ライブラリーズ ~新たな柱となれ~  

 あるところに、何の変哲もない青年がおりました。
名は石上宅嗣。

人と目が合うだけで、胸の奥がきゅっと縮む。
コンビニのレジに並ぶだけで、喉がひりつく。
二十歳。未来は明るいはずの年頃でありながら、彼は常に人の輪の外に立っていました。

誰かと話そうとすると、言葉が絡まる。
沈黙が怖い。
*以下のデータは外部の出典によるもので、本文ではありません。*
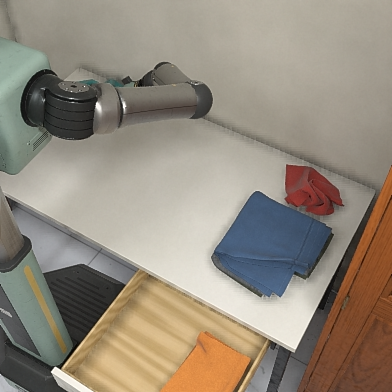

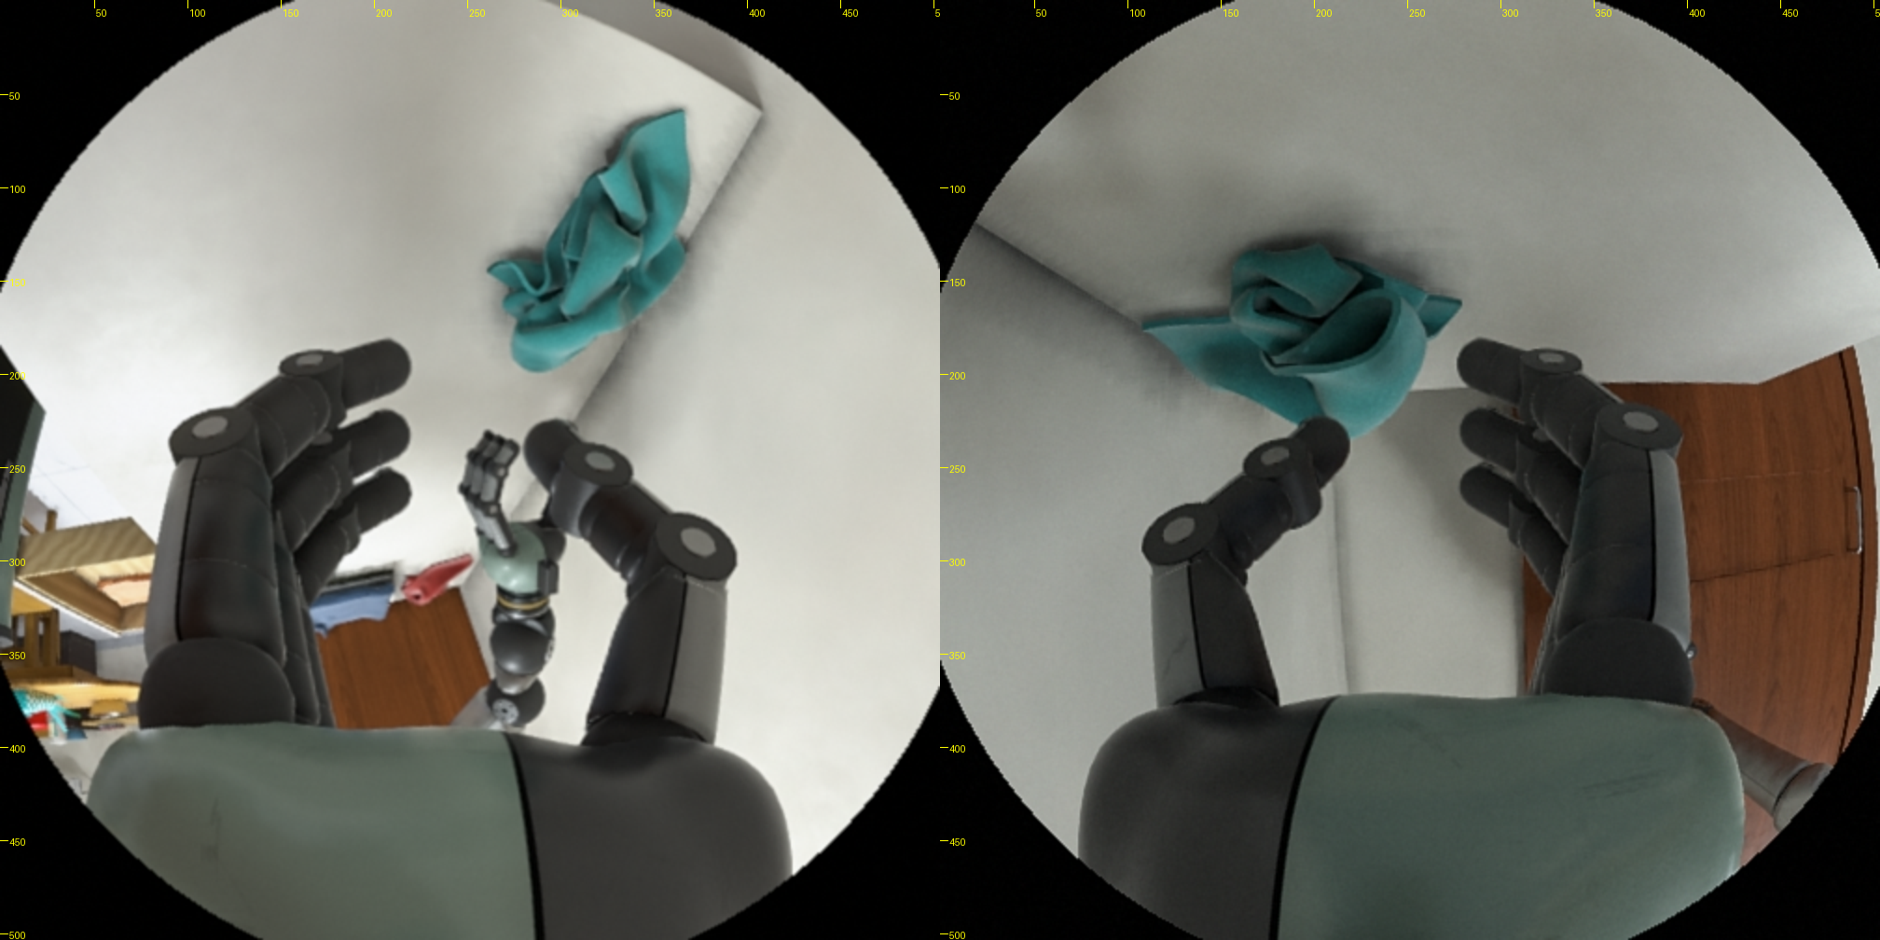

だが、声を出すのもまた怖い。
気がつけば、彼には「社会不適合者」という便利なレッテルが貼られていました。

――もっとも。

それは“今”の話。

遥か昔、極東の島国にて、『図書館』という知識の宝庫を創り上げた賢人がいたといいます。
その名も、石上宅嗣。

同じ名を持つこの青年が、その賢人とどんな縁を持つのか。
それはまだ、彼自身も知りません。

人生の節目に立たされたある日。
一匹の狐が、彼の前に現れます。

それが、すべての始まりでした。

やがて彼は、かつて築かれた『図書館』の柱となる運命へと足を踏み出します。
これは、どこにでもいるような…いや、どこにも居場所がなかった青年が、まだ誰も見知らぬ世界へとたどり着く物語。